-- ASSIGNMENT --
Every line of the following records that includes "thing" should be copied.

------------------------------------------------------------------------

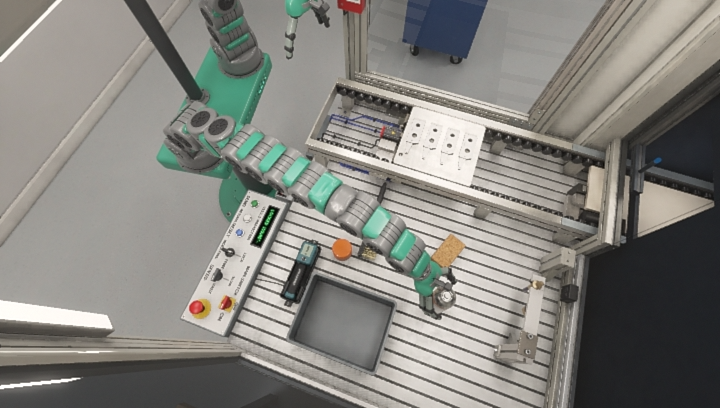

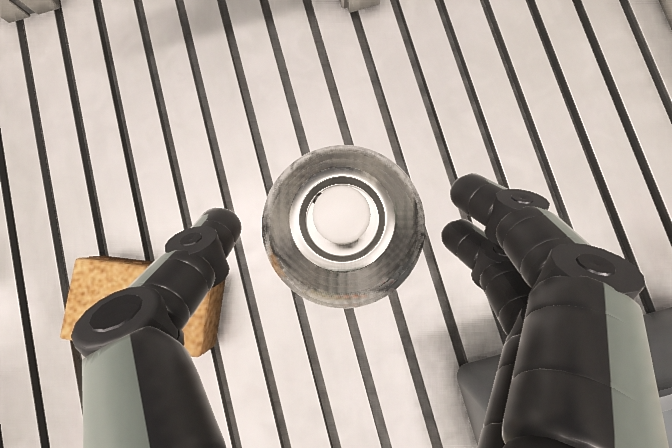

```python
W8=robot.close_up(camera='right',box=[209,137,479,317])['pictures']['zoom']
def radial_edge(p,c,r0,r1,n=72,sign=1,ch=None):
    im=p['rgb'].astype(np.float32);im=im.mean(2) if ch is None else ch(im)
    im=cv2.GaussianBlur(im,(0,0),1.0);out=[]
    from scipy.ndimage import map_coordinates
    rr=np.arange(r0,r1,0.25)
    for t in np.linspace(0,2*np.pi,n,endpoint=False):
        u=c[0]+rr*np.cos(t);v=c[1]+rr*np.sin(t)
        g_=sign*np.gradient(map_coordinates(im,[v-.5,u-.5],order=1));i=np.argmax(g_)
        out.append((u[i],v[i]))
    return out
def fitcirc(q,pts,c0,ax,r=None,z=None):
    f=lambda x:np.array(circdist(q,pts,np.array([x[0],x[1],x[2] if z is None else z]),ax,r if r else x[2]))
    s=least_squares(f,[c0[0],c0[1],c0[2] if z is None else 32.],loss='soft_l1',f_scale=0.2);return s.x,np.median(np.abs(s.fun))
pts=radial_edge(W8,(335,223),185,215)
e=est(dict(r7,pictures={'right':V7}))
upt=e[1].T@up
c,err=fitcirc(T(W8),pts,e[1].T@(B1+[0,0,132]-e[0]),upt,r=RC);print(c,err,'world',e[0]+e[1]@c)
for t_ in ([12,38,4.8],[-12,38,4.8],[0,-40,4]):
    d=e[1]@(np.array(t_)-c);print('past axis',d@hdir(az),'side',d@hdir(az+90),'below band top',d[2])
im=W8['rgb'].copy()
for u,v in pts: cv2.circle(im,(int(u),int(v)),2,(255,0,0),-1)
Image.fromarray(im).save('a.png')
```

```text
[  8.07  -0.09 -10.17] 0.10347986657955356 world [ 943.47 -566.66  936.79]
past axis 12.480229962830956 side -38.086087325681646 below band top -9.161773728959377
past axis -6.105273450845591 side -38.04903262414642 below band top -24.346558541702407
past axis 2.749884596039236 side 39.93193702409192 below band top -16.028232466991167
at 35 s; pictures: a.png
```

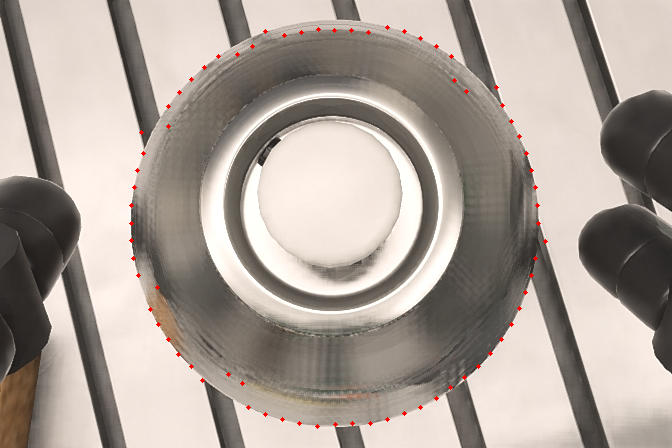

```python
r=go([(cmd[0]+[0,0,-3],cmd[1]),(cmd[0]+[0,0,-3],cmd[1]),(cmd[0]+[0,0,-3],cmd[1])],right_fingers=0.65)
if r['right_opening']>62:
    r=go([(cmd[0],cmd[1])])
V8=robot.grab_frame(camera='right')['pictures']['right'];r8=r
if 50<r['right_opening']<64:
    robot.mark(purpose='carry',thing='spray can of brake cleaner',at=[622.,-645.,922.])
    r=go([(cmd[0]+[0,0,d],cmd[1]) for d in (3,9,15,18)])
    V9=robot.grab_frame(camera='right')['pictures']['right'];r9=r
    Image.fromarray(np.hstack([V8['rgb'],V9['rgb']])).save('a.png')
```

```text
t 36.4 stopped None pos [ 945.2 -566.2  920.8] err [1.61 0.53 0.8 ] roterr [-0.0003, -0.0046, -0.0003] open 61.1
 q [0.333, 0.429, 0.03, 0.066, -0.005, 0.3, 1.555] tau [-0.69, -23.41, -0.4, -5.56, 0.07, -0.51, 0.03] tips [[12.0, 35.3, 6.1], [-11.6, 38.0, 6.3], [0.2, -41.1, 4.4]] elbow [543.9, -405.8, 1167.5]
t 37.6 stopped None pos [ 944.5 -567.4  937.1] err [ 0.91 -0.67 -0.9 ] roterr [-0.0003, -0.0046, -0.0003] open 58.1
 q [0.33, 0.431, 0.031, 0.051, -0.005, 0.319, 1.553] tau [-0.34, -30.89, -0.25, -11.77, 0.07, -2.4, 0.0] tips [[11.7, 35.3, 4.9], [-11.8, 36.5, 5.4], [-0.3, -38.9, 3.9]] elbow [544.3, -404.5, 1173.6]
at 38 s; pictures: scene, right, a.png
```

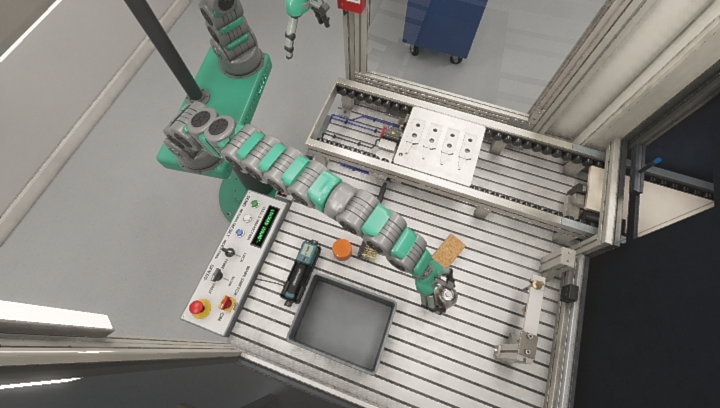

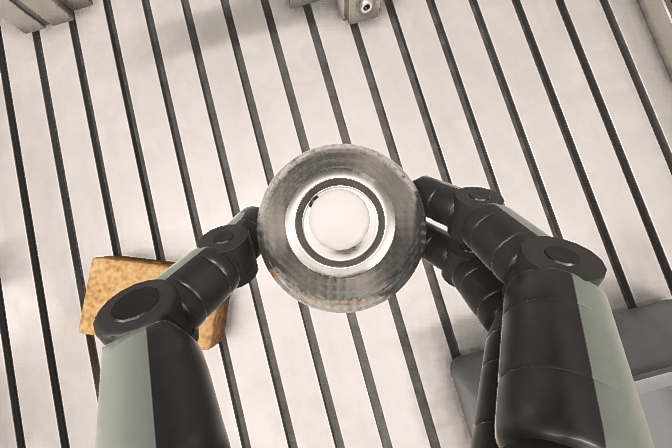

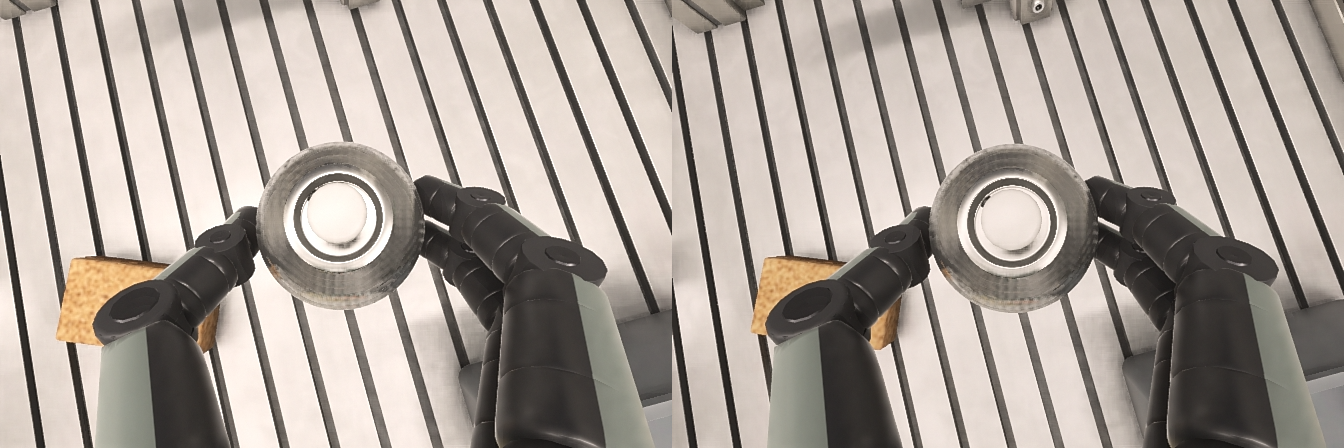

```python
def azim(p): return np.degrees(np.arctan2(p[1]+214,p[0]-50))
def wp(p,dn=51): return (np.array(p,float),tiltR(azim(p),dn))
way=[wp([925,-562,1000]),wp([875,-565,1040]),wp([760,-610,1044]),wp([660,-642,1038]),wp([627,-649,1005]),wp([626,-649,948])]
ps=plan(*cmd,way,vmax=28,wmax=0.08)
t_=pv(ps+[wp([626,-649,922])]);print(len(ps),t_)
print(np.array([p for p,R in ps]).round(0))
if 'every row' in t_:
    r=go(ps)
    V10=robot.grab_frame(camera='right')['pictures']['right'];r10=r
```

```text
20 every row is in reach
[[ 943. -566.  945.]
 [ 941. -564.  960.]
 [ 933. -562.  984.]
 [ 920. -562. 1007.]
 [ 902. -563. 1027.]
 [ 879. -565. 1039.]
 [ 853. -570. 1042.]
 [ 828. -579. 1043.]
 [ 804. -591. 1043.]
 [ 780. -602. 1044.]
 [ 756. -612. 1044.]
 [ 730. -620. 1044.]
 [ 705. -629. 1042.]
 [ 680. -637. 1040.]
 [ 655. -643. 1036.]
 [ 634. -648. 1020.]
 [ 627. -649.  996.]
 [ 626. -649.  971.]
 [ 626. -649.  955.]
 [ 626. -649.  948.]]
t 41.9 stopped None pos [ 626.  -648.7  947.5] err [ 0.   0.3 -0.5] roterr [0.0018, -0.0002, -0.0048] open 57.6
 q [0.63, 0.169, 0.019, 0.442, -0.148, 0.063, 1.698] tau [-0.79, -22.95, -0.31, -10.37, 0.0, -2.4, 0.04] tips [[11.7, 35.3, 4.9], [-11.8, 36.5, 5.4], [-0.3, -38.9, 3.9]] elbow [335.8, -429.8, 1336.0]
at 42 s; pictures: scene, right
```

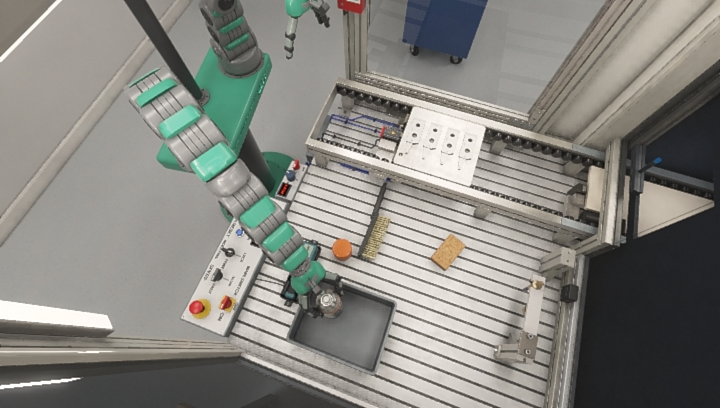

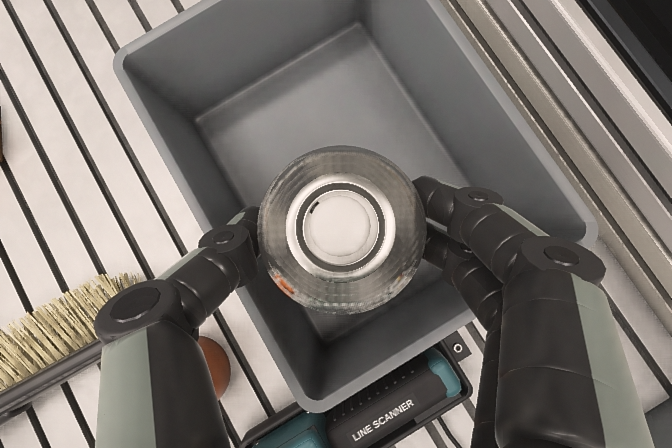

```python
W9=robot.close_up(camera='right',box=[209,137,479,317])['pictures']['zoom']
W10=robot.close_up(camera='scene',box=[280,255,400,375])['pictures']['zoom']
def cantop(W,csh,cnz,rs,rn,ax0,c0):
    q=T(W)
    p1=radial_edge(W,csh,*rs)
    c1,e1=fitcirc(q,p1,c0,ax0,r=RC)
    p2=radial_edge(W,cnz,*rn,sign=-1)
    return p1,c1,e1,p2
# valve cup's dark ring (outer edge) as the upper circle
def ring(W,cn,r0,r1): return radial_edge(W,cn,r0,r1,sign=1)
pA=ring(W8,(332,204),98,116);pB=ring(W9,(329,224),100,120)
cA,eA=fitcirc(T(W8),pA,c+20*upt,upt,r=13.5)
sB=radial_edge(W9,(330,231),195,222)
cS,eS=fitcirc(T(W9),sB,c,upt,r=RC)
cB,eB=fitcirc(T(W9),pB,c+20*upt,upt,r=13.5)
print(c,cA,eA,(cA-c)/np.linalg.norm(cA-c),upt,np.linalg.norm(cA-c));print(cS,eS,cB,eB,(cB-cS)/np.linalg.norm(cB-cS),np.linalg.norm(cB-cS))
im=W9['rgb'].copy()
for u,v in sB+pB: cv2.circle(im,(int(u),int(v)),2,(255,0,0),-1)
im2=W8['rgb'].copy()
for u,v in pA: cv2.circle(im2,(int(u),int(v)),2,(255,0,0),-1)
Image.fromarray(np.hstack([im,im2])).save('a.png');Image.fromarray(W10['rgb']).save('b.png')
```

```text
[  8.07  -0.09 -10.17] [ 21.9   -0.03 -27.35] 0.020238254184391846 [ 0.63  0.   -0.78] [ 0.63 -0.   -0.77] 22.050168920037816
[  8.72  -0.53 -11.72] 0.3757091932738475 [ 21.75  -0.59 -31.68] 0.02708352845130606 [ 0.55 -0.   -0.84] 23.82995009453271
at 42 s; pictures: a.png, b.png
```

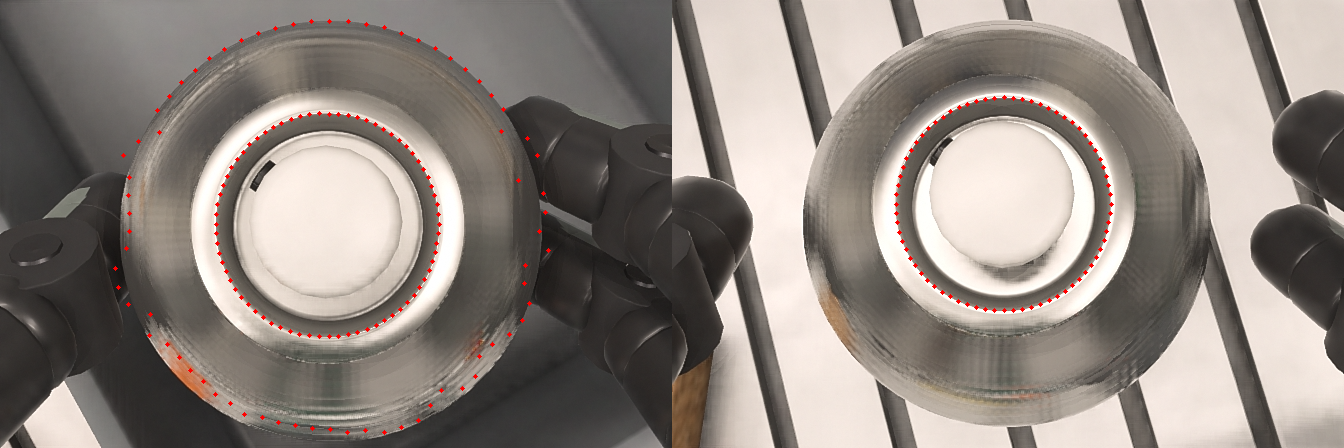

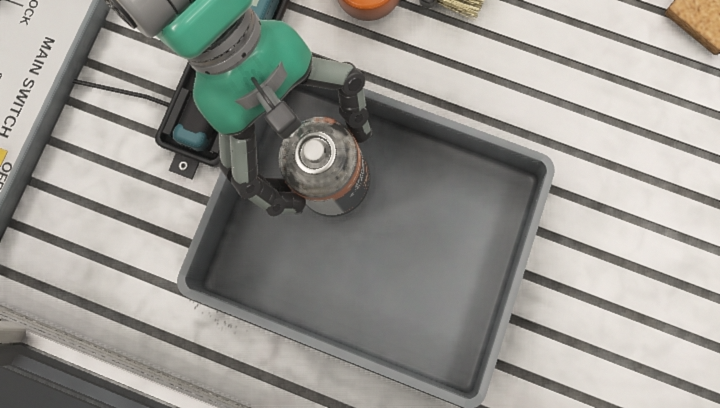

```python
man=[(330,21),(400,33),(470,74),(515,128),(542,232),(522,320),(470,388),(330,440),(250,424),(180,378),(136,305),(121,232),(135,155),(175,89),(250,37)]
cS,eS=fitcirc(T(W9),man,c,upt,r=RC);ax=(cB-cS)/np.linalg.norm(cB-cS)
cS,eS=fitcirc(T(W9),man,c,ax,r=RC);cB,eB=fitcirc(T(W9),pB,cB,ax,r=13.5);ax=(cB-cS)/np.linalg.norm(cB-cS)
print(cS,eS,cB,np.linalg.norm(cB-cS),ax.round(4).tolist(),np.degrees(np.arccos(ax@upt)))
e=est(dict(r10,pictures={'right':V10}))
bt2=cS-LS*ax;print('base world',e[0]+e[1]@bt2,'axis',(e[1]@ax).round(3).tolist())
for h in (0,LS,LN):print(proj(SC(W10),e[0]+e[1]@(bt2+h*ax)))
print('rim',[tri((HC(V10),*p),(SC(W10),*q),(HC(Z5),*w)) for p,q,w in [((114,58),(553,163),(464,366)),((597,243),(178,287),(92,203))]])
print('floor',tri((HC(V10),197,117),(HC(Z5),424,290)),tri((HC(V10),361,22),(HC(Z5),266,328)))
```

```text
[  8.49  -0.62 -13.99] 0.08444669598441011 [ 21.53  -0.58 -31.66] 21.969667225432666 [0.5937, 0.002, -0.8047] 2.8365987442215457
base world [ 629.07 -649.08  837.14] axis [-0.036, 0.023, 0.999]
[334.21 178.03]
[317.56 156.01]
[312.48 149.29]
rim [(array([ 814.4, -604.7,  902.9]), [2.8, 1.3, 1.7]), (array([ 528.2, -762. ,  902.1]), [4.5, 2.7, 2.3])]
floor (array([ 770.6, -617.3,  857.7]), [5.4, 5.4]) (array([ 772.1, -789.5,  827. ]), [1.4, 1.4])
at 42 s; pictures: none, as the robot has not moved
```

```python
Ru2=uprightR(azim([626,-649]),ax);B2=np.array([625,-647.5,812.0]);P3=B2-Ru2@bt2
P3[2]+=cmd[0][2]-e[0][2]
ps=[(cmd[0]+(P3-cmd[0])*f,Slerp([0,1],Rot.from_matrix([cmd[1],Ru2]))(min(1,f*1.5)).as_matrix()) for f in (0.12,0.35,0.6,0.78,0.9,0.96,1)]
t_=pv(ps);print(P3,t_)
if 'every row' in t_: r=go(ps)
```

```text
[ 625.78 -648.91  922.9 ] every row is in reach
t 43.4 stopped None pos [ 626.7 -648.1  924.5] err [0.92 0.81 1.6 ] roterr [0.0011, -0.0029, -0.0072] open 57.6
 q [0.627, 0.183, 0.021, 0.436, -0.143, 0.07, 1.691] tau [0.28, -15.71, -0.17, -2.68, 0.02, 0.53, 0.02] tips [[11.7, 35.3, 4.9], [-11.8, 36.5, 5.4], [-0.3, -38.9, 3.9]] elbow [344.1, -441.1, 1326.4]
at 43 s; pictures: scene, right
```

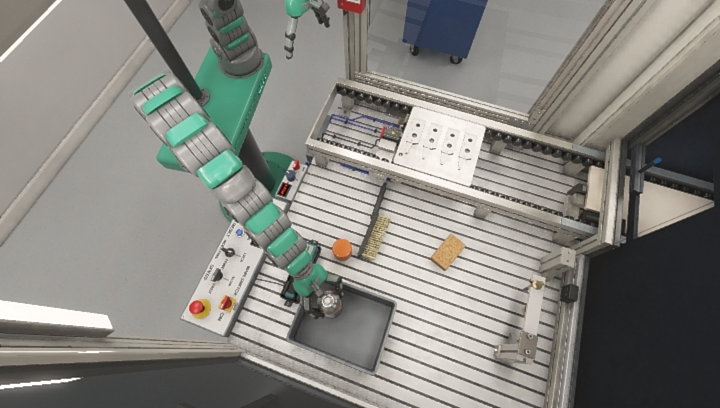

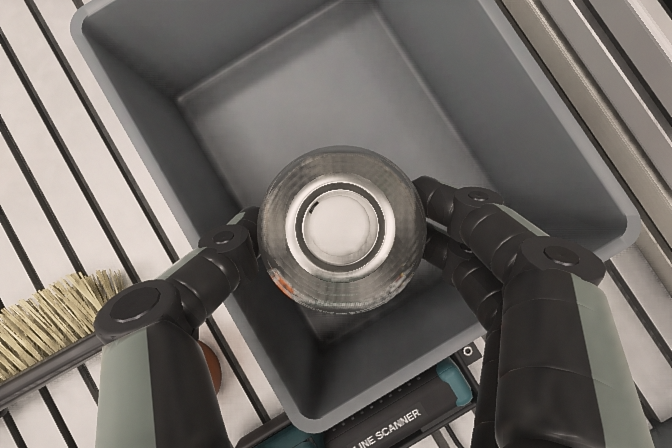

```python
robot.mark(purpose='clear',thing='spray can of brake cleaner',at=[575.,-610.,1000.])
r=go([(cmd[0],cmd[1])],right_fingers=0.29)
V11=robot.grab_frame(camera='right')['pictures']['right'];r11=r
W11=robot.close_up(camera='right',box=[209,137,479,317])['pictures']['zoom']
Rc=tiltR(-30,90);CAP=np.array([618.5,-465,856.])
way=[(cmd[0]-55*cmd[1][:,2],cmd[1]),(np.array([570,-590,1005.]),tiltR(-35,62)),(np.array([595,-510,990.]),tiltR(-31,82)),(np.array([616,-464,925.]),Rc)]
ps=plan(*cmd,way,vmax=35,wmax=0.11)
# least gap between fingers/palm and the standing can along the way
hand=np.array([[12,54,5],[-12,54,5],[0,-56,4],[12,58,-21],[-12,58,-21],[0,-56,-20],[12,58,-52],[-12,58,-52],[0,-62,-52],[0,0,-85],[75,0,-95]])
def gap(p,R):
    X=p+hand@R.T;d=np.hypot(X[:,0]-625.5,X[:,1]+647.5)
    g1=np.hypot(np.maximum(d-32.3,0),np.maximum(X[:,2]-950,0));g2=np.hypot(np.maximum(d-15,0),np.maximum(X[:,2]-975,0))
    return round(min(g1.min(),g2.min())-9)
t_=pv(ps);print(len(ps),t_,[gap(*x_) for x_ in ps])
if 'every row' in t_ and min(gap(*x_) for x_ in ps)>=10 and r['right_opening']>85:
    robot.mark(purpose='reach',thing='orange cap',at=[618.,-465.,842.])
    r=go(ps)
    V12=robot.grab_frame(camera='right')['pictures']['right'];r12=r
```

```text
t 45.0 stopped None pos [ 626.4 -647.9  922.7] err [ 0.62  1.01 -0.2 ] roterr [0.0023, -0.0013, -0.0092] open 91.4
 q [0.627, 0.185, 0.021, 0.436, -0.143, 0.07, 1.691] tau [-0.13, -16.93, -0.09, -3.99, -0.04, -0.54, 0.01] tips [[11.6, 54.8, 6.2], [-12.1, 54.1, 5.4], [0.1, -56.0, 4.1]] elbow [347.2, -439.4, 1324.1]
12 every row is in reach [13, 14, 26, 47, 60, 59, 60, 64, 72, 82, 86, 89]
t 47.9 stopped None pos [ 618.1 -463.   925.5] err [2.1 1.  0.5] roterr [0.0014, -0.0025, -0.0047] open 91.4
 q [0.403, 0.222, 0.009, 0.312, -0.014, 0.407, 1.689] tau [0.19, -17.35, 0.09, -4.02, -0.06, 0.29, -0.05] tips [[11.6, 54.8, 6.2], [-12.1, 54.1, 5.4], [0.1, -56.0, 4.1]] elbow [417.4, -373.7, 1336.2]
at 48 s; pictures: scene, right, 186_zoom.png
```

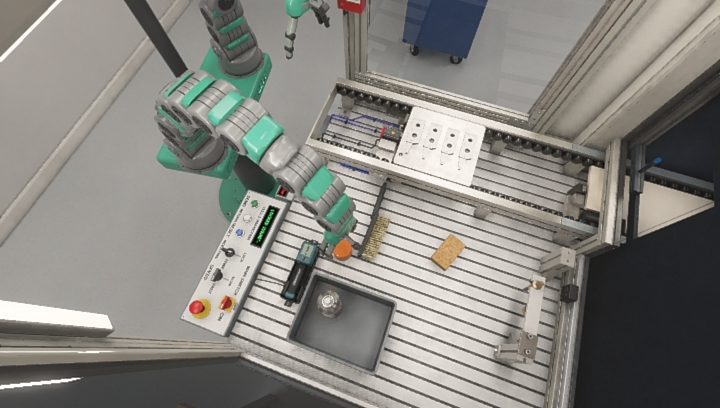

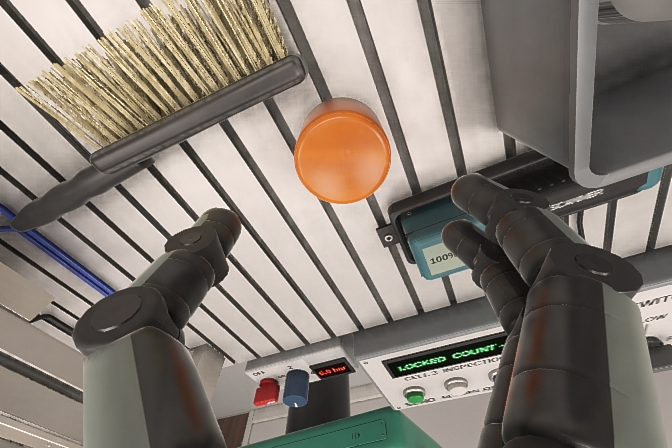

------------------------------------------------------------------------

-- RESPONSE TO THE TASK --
    robot.mark(purpose='carry',thing='spray can of brake cleaner',at=[622.,-645.,922.])
robot.mark(purpose='clear',thing='spray can of brake cleaner',at=[575.,-610.,1000.])
    robot.mark(purpose='reach',thing='orange cap',at=[618.,-465.,842.])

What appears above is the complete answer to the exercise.